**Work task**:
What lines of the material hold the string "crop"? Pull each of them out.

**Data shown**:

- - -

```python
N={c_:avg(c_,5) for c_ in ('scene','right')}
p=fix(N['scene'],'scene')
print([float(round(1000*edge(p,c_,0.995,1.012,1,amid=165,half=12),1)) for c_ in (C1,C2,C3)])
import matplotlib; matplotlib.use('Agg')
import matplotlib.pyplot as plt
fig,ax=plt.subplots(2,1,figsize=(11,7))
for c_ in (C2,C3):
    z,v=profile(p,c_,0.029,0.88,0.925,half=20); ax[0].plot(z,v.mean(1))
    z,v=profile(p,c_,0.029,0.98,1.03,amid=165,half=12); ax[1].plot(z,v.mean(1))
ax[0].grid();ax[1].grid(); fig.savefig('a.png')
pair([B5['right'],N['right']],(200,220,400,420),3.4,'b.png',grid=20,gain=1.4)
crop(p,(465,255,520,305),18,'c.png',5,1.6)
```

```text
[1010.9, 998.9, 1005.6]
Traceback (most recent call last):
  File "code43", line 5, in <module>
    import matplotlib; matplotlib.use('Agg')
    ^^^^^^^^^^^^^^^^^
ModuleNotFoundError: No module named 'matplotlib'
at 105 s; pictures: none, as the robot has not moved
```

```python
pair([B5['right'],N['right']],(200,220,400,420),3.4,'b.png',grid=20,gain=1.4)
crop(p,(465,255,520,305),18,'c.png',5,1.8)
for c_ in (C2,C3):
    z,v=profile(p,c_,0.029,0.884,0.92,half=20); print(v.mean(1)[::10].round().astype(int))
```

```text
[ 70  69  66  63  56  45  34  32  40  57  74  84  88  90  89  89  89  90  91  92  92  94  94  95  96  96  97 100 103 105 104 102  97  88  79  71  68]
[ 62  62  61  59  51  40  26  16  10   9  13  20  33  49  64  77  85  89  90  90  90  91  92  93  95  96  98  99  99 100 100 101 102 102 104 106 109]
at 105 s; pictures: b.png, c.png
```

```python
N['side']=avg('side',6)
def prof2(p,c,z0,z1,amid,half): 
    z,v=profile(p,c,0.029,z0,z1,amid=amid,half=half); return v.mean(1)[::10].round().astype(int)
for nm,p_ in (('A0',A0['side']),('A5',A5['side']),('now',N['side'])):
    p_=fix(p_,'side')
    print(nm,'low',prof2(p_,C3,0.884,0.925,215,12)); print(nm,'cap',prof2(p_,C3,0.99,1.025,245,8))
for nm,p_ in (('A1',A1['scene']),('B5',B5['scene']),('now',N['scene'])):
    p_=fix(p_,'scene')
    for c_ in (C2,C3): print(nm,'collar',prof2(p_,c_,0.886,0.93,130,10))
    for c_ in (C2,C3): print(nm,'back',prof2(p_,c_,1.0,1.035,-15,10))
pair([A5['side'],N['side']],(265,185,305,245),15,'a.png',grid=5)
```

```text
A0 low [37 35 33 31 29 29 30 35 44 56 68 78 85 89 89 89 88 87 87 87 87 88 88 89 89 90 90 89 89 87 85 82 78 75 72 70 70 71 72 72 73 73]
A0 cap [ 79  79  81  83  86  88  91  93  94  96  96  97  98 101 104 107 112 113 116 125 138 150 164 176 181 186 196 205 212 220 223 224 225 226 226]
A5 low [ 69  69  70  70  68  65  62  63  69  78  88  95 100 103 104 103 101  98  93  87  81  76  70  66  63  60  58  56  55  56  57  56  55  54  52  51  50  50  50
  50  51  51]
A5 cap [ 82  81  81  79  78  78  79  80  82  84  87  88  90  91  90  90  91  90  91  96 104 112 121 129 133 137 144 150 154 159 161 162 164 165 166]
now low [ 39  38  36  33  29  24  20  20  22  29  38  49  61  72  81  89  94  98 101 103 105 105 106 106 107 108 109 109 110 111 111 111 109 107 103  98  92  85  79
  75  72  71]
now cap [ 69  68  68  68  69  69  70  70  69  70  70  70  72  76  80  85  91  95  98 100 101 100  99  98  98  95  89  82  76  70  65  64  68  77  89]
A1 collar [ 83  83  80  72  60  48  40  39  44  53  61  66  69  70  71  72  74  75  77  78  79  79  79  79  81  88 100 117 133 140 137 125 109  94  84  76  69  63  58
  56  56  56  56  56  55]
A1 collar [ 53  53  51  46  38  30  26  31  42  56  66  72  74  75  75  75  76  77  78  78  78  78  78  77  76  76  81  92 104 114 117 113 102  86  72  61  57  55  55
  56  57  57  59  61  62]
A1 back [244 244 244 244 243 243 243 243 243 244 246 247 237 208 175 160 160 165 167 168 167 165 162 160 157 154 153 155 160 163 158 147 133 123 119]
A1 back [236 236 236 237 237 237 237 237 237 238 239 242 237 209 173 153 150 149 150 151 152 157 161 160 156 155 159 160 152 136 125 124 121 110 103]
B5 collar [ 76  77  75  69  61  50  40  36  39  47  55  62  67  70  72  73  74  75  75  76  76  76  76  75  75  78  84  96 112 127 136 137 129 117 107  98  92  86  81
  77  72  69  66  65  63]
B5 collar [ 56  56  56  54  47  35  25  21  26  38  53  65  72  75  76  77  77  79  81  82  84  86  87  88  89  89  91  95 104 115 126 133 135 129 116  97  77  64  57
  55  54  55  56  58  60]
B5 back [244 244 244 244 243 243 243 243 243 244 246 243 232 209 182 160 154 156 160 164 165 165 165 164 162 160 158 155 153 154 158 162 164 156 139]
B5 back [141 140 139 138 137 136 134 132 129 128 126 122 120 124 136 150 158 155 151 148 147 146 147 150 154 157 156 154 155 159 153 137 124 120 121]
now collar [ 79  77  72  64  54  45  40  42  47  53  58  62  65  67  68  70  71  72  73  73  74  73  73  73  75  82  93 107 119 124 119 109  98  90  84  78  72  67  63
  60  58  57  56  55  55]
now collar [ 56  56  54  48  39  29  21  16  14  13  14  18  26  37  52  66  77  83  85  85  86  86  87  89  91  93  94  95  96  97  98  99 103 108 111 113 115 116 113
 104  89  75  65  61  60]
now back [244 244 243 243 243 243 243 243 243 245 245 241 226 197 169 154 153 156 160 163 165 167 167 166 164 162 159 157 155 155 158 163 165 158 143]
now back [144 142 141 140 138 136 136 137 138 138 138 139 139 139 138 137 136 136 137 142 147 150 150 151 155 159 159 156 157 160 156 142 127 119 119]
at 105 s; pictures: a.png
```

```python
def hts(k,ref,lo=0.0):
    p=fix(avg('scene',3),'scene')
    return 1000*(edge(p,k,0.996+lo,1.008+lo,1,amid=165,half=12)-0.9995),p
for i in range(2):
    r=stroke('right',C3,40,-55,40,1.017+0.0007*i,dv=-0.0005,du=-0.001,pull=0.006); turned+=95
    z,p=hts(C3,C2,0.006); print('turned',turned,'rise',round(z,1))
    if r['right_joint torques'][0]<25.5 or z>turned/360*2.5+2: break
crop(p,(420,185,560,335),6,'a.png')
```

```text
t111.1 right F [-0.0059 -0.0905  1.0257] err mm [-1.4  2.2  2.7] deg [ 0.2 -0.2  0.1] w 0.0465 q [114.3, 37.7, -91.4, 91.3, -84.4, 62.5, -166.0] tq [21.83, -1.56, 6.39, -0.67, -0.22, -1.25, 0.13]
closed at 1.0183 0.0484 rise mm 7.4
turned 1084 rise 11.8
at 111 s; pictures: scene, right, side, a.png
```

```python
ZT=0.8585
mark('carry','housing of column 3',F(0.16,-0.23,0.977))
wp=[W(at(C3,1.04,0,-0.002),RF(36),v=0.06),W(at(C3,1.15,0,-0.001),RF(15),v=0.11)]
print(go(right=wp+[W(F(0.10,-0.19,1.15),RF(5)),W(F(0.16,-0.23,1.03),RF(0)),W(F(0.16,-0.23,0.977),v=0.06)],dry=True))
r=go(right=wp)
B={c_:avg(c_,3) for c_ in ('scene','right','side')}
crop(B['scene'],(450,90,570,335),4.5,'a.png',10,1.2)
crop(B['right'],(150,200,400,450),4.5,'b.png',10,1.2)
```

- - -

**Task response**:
crop(p,(465,255,520,305),18,'c.png',5,1.6)
crop(p,(465,255,520,305),18,'c.png',5,1.8)
crop(p,(420,185,560,335),6,'a.png')
crop(B['scene'],(450,90,570,335),4.5,'a.png',10,1.2)
crop(B['right'],(150,200,400,450),4.5,'b.png',10,1.2)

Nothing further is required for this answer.